Не обращая на нее внимание, я тянусь в карман за сигарой, вытаскиваю ее, и постукиваю ей по столу. Эвелин заказывает три сорта шербета: арахисовый, лакричный и с пончиком. Я заказываю эспрессо без кофеина. Эвелин дуется. Я зажигаю спичку.
— Патрик, — предостерегает она, глядя на пламя.
— Что? — спрашиваю я, моя рука, готовая поджечь кончик сигары, замерла на полпути.
— Ты не спросил позволения, — без улыбки произносит она.

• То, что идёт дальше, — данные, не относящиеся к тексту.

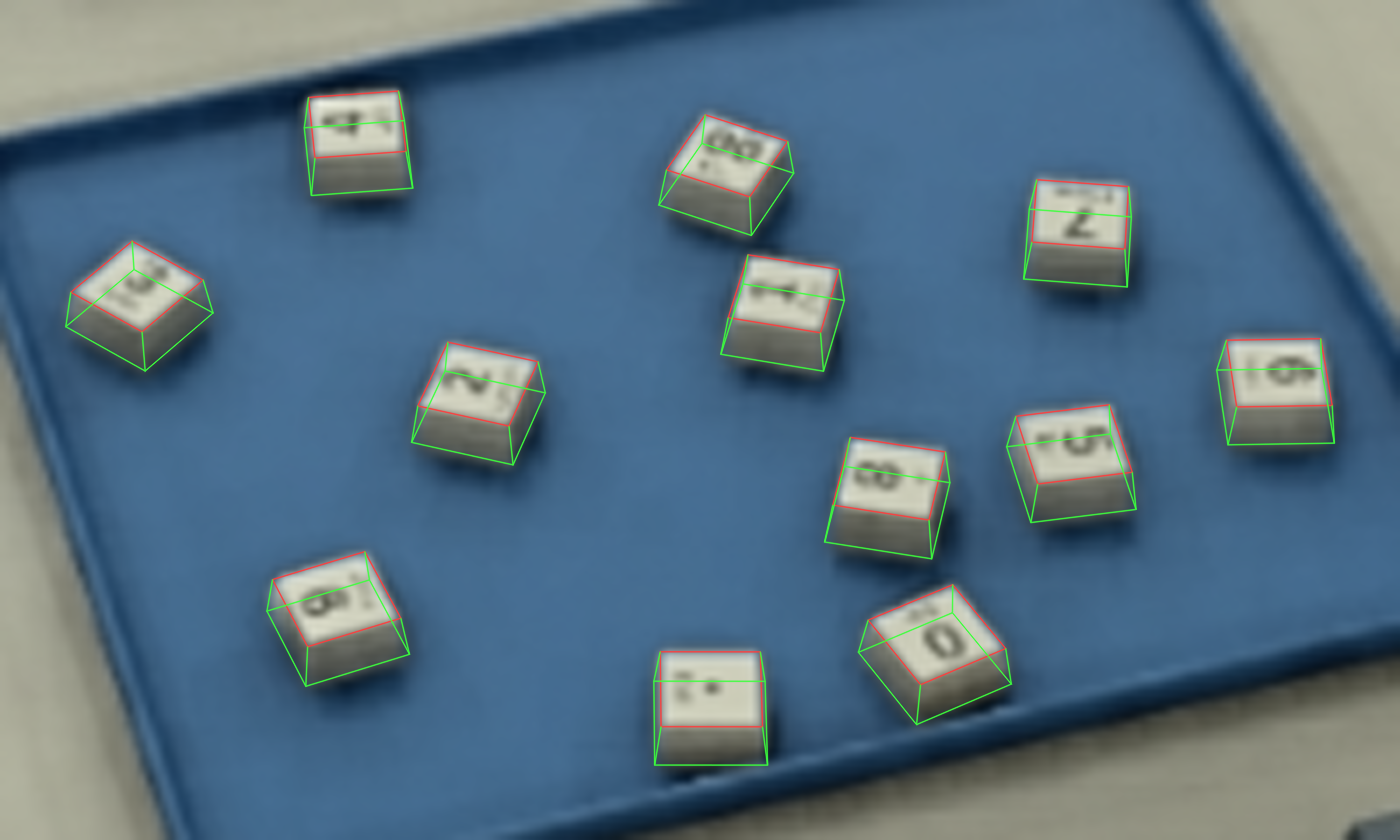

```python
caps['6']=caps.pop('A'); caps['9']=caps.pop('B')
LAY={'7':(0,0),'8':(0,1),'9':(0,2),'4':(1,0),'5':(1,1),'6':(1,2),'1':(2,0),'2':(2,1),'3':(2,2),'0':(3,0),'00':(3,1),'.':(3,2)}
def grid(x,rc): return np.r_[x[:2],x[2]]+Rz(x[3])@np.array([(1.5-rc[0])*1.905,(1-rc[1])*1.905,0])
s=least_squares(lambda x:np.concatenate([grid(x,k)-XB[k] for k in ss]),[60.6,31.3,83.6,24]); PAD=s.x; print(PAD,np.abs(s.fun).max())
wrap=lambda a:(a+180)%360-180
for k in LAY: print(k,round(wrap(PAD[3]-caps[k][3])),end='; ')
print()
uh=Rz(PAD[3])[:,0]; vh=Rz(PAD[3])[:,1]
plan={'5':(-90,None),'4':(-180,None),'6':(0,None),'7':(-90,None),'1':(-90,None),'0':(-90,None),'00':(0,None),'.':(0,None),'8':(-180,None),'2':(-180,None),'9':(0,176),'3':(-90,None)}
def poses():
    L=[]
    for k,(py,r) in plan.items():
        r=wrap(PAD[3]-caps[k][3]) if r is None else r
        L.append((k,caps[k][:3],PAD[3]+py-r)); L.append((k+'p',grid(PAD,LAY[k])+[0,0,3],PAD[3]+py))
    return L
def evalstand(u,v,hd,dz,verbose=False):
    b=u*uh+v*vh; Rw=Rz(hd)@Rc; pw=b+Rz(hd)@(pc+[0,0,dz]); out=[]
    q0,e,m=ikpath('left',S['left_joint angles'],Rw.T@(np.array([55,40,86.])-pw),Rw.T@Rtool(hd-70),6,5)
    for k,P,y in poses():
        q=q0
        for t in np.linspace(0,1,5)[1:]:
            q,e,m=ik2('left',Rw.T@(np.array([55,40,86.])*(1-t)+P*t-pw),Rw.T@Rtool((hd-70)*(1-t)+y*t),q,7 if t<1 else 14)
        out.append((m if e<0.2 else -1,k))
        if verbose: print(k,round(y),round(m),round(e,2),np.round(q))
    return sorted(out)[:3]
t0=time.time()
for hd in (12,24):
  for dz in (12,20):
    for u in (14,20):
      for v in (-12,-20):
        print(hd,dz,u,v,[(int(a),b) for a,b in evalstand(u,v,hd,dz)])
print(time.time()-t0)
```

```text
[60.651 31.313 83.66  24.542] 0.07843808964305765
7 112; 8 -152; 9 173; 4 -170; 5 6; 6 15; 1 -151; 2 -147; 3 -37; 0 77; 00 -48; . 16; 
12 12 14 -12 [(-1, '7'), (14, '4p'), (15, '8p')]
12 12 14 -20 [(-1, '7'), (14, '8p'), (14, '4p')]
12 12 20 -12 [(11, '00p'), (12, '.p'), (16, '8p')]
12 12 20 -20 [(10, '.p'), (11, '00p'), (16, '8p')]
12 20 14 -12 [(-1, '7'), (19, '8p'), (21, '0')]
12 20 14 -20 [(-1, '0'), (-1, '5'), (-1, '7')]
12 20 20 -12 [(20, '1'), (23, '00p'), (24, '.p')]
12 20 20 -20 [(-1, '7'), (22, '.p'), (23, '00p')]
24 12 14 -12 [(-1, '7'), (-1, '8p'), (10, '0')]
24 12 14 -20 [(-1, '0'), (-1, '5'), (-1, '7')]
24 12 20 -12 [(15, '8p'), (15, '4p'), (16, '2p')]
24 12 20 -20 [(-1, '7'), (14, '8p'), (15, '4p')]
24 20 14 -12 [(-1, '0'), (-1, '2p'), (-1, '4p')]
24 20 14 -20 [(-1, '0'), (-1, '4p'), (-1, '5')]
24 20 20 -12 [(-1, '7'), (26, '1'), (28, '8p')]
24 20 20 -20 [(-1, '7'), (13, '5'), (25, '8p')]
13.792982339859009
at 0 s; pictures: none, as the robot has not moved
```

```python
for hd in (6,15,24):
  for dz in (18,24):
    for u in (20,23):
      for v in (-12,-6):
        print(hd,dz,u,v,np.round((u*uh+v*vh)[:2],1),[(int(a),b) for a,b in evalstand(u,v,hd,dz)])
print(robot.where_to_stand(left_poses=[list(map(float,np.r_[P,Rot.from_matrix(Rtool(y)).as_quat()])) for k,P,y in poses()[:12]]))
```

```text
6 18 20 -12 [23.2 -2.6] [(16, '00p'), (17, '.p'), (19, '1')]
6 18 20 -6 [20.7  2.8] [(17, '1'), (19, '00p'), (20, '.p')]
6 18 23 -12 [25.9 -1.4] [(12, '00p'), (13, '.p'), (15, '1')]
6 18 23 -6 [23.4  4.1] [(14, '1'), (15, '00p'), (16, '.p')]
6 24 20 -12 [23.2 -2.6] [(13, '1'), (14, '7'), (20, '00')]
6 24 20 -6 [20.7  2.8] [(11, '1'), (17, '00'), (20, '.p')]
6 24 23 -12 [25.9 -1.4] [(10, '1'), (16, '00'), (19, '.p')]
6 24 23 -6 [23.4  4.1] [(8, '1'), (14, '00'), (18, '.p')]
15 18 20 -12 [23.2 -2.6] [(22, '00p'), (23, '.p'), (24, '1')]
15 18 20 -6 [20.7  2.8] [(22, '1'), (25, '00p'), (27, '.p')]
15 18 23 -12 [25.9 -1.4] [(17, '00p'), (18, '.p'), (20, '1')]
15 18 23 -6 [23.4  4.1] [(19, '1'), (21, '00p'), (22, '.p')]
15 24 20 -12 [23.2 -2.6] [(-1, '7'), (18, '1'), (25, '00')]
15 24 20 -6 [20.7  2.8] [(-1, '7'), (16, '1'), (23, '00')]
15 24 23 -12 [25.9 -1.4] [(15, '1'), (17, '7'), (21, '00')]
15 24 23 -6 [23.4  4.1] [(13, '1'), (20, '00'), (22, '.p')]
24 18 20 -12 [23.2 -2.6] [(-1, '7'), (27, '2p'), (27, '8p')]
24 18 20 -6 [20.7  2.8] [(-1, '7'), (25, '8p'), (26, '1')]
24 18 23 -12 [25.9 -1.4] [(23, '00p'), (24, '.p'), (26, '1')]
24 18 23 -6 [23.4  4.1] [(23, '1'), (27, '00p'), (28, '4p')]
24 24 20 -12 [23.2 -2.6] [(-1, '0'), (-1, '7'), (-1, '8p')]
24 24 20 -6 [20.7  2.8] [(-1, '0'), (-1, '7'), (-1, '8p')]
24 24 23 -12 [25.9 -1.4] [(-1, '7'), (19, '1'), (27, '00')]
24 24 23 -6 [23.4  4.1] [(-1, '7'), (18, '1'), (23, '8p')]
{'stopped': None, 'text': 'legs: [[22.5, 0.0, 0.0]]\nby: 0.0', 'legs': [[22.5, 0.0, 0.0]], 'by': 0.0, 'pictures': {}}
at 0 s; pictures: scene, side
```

— А я тебе говорил, что на мне трусы за шестьдесят долларов? — спрашиваю я, стараясь доставить ей удовольствие.
ВТОРНИК
Сегодня в Puck Building — торжественная вечеринка по случаю презентации нового профессионального компьютеризированного гребного тренажера, и после того, как мы сыграли в сквош с Фредериком Дибблом, выпили в «Harry's» с Джеми Конвэем, Кевином Уинном и Джейсоном Глэдвином, мы садимся в лимузин, который Кевин снял на ночь, и едем развлекаться. На мне жаккардовый жилет с V-образным вырезом от Kilgour, French&Stanley, купленный в Barney's, шелковый галстук от Saks, лакированные туфли от Baker-Benjes, старинные бриллиантовые запонки из галереи Kentshire и серое шерстяное пальто с рукавами-реглан и высоким воротником от Luciano Soprani. Бумажник из страусиной кожи от Bosca, в котором четыреста долларов наличными, лежит в заднем кармане черных шерстяных брюк. Вместо Rolex я сегодня надел четырнадцатикаратные золотые часы от H. Stern.

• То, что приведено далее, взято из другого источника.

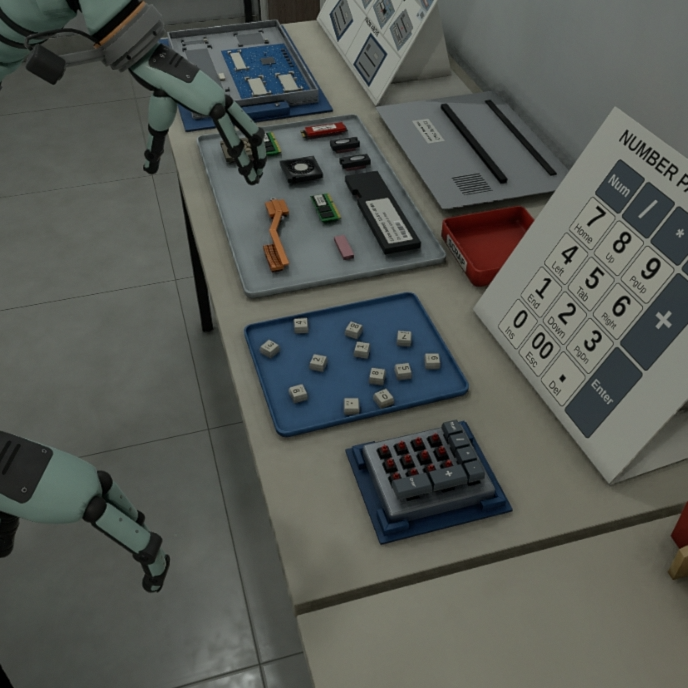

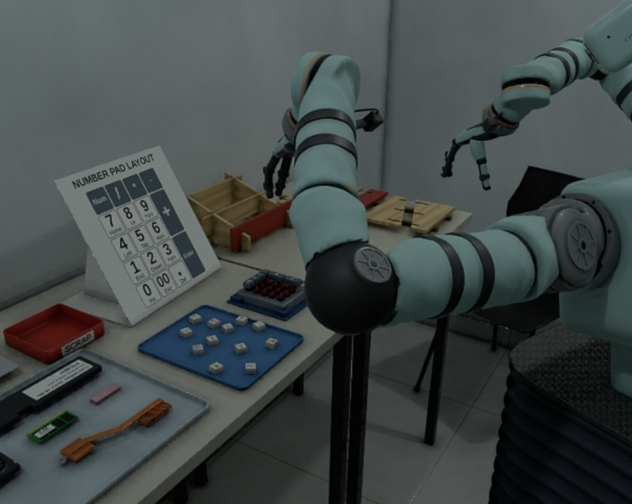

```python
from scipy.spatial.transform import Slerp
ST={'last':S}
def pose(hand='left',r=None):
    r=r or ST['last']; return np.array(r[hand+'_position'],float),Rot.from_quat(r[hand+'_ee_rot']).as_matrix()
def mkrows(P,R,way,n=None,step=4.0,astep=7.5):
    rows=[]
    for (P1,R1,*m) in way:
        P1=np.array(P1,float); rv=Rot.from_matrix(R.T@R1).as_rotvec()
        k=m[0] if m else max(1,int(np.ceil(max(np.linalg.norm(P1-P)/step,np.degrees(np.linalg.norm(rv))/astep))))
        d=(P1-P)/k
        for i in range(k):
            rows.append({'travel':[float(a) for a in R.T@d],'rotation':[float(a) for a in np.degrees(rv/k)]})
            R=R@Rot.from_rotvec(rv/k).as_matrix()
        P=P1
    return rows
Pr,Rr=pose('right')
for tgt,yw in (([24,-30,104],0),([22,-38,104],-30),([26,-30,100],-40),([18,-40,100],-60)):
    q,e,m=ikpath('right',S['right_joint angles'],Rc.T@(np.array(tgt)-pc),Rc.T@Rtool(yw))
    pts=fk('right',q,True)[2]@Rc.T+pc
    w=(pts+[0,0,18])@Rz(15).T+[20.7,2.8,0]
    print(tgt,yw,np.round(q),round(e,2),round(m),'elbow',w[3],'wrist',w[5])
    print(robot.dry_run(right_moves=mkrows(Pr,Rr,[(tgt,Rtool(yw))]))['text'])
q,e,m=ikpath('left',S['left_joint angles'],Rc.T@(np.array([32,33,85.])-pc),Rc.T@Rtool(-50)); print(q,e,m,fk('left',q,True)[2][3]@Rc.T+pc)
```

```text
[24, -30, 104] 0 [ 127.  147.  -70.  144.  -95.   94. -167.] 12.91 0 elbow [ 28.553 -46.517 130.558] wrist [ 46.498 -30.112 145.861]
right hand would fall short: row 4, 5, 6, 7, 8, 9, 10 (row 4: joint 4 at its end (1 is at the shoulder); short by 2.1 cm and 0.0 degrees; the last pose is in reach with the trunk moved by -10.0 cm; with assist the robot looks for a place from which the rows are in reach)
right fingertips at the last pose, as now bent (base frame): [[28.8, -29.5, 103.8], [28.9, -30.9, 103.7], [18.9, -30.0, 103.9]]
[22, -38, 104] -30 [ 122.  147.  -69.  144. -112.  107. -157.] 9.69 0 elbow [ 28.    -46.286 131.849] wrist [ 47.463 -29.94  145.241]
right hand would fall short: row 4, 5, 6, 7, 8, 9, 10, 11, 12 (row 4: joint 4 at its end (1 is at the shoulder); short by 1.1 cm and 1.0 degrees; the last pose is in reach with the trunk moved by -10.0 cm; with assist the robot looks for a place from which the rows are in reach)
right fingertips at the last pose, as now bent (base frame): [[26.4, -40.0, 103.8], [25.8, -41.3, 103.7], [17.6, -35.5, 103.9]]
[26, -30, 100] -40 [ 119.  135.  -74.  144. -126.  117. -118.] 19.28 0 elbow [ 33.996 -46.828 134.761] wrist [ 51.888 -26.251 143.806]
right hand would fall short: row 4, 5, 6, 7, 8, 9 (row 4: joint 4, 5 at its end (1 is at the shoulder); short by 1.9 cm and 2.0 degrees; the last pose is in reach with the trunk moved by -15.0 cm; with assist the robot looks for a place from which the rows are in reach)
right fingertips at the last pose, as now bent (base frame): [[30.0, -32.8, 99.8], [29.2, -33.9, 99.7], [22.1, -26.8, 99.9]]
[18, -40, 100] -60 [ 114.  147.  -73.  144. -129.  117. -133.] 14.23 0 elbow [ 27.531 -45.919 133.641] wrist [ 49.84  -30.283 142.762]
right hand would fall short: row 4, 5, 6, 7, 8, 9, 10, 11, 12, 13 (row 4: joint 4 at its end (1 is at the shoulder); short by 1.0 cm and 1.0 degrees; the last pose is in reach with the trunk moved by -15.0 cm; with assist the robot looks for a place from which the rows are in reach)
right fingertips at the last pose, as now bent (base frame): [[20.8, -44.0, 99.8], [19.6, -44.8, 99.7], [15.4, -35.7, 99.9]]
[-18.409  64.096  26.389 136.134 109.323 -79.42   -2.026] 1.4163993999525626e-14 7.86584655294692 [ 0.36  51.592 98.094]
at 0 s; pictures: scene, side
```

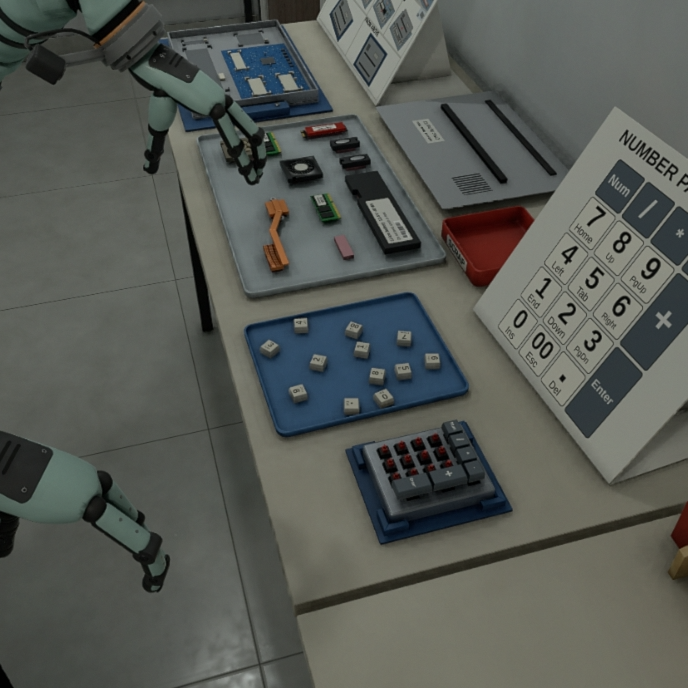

Я бесцельно слоняюсь по танцевальному залу на первом этаже Puck Building, пью плохое шампанское (может быть, Bollinger неурожайного года?) из пластиковых стаканчиков, закусываю кусочками киви, украшенными козьим сыром, и шарю глазами в надежде достать кокаина. Но вместо того, чтобы найти хоть кого-нибудь, кто знает дилера, на ступеньках я сталкиваюсь с Кортни. На ней — полупрозрачное обтягивающее боди (шелк с хлопком) и кружевные брюки со стразами. Она напряжена и просит меня держаться подальше от Луиса, он вроде бы что-то подозревает. Оркестр играет бездарные версии каких-то хитов шестидесятых годов.